Par un mémoire en défense enregistré le 24 juin 2024, le préfet de la Seine-Saint-Denis conclut au rejet de la requête comme irrecevable car portée devant une juridiction incompétente pour en connaitre.

Vu les autres pièces du dossier.

Vu :

- la convention européenne de sauvegarde des droits de l'homme et des libertés fondamentales ;

- le code de l'entrée et du séjour des étrangers et du droit d'asile ;

-la loi n° 91-647 du 10 juillet 1991 ;

-le code de justice administrative.

La présidente du tribunal a désigné M. Baffray, vice-président, dans les fonctions de magistrat désigné chargé du contentieux des mesures d'éloignement.

Les parties ont été régulièrement averties du jour de l'audience.

Le rapport de M. Baffray a été lu au cours de l'audience publique à l'issue de laquelle la clôture de l'instruction a été prononcée.

Considérant ce qui suit :

1. En premier lieu, aux termes de l'article L. 614-13 du code de l'entrée et du séjour des étrangers et du droit d'asile : " La décision de placement en rétention administrative ne peut être contestée que devant le juge des libertés et de la détention, conformément aux dispositions de l'article L. 741-10 ".

2. M. D, alias A E, né le 6 décembre 1976 à Ankubura, de nationalité sri-lankaise, a présenté une requête tendant à l'annulation de l'arrêté du 15 mai 2024 du préfet de la Seine-Saint-Denis, pris en réalité par le préfet de Seine-et-Marne, lequel ne prononce pas son obligation de quitter le territoire français mais ordonne uniquement son placement en rétention administrative. Comme le fait valoir en défense le préfet de la Seine-Saint-Denis, et conformément aux dispositions citées aux point précédent, il n'appartient qu'au juge judiciaire de statuer sur des conclusions dirigées contre une telle mesure de rétention administrative, tandis que les conclusions dirigées contre un arrêté du 14 mai 2024 prononçant une obligation de quitter le territoire français et les décisions qui l'assortissent sont dirigées contre un acte inexistant.

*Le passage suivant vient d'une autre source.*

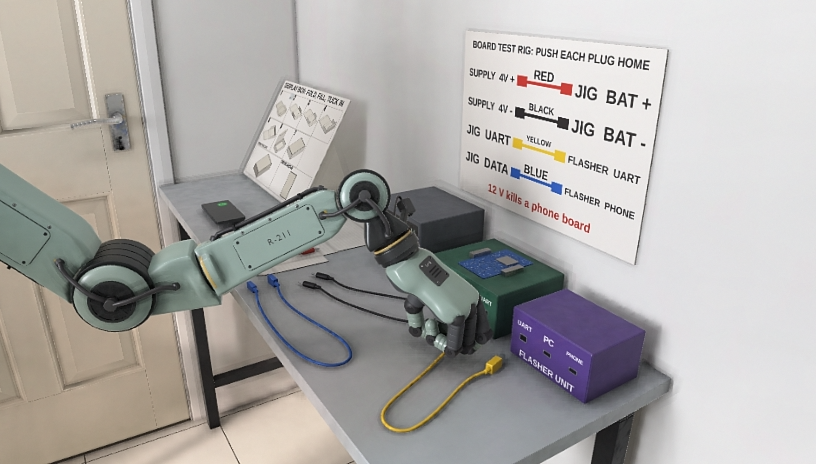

3. Il résulte de ce qui précède que la requête de M. D doit être rejetée en toutes ses conclusions, y compris celles tendant à l'admission au bénéfice de l'aide juridictionnelle à titre provisoire dans la mesure où son action est manifestement irrecevable au sens de l'article 7 de la loi du 10 juillet 1991.

DÉCIDE :

Article 1er : La requête de M. D est rejetée.

Article 2 : Le présent jugement sera notifié à M. A D, à Me Namigohgar et au préfet de la Seine-Saint-Denis.

Rendu public par mise à disposition au greffe le 9 juillet 2024.

Le magistrat désigné,

J.-F. BaffrayLa greffière de l'audience,

M. B

La République mande et ordonne au préfet de la Seine-Saint-Denis et à tout autre préfet compétent en ce qui le concerne ou à tous commissaires de justice à ce requis en ce qui concerne les voies de droit commun contre les parties privées, de pourvoir à l'exécution de la présente décision.